Where the Crawdads Sing by Delia Owens

Synopsis from Amazon:

For years, rumors of the ‘Marsh Girl’ have haunted Barkley Cove, a quiet town on the North Carolina coast. So in late 1969, when handsome Chase Andrews is found dead, the locals immediately suspect Kya Clark, the so-called Marsh Girl. But Kya is not what they say. Sensitive and intelligent, she has survived for years alone in the marsh that she calls home, finding friends in the gulls and lessons in the sand. Then the time comes when she yearns to be touched and loved. When two young men from town become intrigued by her wild beauty, Kya opens herself to a new life – until the unthinkable happens.

Where the Crawdads Sing is the story of how Kya, the youngest child of five, grew up, living in a rundown shack in the marshlands in North Carolina. At the age of seven, her mother left home, then her older brothers and sisters also left, leaving her alone with her father, a violent drunkard. He then also abandoned her. It is also a murder mystery and these two strands interweave throughout the book. I wrote about the opening of this book in this Book Beginnings and The Friday 56 post.

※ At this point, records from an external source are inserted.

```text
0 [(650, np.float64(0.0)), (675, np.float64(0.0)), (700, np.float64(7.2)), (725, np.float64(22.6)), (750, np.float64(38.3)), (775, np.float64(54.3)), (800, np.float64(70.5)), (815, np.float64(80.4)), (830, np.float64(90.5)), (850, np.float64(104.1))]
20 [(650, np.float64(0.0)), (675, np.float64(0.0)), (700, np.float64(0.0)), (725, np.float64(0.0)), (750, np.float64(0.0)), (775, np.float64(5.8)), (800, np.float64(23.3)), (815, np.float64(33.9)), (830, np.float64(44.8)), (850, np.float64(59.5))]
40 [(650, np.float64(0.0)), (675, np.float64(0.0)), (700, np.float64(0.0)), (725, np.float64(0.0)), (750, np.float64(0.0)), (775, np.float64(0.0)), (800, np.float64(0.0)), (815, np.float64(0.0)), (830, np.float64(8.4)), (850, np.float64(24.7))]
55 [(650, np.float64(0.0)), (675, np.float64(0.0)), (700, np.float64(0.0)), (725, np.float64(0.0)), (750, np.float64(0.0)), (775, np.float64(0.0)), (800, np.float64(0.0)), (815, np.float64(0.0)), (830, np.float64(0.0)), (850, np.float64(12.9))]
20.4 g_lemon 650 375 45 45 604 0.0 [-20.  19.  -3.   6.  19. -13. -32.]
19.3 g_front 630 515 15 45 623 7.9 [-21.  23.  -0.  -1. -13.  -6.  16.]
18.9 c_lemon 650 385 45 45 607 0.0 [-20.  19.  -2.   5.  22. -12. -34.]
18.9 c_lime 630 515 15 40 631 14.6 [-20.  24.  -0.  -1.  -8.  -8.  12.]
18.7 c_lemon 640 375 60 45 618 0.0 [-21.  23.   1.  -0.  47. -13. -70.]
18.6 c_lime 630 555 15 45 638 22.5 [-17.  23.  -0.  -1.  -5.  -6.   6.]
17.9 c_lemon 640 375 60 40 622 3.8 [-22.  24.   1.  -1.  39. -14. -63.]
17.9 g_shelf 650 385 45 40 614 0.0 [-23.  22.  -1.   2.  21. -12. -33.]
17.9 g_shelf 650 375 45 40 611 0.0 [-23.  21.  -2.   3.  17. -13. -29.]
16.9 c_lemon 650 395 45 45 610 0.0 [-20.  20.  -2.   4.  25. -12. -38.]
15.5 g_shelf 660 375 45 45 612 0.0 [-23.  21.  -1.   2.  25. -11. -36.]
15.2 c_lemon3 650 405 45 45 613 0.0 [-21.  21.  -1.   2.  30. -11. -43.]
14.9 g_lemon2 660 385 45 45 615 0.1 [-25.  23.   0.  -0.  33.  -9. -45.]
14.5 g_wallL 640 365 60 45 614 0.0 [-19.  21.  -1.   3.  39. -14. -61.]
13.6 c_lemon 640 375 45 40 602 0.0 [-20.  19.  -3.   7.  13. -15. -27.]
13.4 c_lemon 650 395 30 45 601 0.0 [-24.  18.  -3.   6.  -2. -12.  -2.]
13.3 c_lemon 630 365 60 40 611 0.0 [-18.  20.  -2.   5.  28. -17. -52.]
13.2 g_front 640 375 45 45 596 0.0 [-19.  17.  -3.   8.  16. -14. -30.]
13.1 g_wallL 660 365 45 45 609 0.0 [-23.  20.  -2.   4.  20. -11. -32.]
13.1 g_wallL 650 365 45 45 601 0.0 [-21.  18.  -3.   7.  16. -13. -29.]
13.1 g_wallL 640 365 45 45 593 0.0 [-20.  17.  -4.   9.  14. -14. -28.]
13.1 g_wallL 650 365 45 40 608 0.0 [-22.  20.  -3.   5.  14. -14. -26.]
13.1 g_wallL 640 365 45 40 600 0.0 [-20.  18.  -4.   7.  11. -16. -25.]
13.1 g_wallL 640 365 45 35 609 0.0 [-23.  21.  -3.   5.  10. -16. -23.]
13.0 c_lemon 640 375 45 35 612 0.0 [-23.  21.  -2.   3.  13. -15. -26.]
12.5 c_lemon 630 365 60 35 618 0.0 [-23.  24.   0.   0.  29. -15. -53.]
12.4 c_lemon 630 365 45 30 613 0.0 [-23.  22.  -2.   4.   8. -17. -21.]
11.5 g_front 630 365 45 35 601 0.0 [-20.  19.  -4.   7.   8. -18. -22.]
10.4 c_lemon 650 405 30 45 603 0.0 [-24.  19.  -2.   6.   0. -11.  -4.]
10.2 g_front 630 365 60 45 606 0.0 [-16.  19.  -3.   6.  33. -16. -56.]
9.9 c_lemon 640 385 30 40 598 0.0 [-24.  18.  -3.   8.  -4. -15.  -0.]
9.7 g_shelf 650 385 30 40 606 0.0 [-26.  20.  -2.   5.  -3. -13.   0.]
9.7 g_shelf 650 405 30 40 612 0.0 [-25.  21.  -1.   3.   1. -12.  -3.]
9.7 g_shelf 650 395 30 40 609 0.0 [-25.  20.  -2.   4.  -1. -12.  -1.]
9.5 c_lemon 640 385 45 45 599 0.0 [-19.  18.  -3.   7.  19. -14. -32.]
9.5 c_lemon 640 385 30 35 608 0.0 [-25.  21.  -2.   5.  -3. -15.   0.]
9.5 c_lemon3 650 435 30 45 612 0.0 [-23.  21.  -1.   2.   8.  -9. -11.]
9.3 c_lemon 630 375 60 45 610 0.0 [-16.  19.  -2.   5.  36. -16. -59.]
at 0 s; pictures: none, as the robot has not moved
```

Left alone, Kya survived with help from Jumpin’, the general store owner, who lived in Colored Town and his wife, Mabel, and also from Tate, an older boy who taught her to read and write – she only went to school for one day and after that she managed to hide from the school truant officer. Thinking about it after reading the book I did find the story of Kya’s early years rather unbelievable – the fact that such a young child managed to survive independently and that no one paid more attention to the disappearance of her mother and father bothered me. But, as I was reading it seemed plausible and it certainly did not lessen my enjoyment of the book.

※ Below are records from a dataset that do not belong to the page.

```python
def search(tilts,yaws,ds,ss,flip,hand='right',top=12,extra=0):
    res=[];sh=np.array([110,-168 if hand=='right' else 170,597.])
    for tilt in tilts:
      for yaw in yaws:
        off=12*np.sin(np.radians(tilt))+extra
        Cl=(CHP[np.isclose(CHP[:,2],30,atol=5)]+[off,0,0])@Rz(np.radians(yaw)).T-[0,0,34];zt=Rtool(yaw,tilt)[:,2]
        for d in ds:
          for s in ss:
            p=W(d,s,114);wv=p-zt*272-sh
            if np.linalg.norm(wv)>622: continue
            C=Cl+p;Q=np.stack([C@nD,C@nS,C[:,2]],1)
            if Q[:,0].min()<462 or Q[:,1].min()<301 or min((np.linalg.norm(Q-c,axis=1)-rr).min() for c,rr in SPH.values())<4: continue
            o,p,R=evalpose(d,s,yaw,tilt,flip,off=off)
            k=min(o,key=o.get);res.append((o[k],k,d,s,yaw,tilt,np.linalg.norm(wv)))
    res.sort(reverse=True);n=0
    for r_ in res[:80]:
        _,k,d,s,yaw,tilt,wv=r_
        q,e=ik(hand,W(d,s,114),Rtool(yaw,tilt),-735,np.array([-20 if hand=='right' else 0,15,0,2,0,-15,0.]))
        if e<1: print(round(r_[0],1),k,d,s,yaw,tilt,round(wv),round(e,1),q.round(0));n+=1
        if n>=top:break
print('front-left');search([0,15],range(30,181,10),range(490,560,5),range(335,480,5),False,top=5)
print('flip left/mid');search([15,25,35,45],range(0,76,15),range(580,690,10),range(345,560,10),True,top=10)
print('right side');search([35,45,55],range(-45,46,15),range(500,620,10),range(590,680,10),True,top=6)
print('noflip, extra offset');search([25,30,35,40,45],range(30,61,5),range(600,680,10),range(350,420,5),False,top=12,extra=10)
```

I loved the setting, in an area completely unknown to me, beautifully described by Delia Owens. The details of the marshlands, in the coastal region of North Carolina, its wildlife, flora and fauna brought the setting to life for me. I liked the way that Kya gradually began to trust a few people, letting them into her life – she couldn’t have survived physically or emotionally otherwise. Her interest in her surroundings, encouraged by Tate, led to amazing things for her. So much so that she became an expert on the natural world around her.

But, when Chase Andrews, a handsome sporting hero adored by the other teenage girls, pursues her, she believes him when he promises to marry her, only to discover from the local newspaper that he was engaged to marry someone else. Later when Chase is found dead she is suspected of his murder. The latter part of the book became a courtroom drama that didn’t quite live up to the earlier part of the book for me. And before the end It became increasingly clear to me just who had killed Chase.

This is a story of loneliness and of the effects of rejection – a story of survival and the power of love combined with a murder mystery, and full of fascinating characters that had me racing through its pages. I thoroughly enjoyed it.

And for those like me who didn’t know the meaning of the saying, ‘where the crawdads sing’ this is how Tate explained it to Kya when she asked him:

‘What d’ya mean, where the crawdads sing? Ma used to say that.’ Kya remembered Ma always encouraging her to explore the marsh: ‘Go as far as you can – way out yonder where the crawdads sing.’

‘Just means far in the bush where critters are wild, still behaving like critters.’ (page 111)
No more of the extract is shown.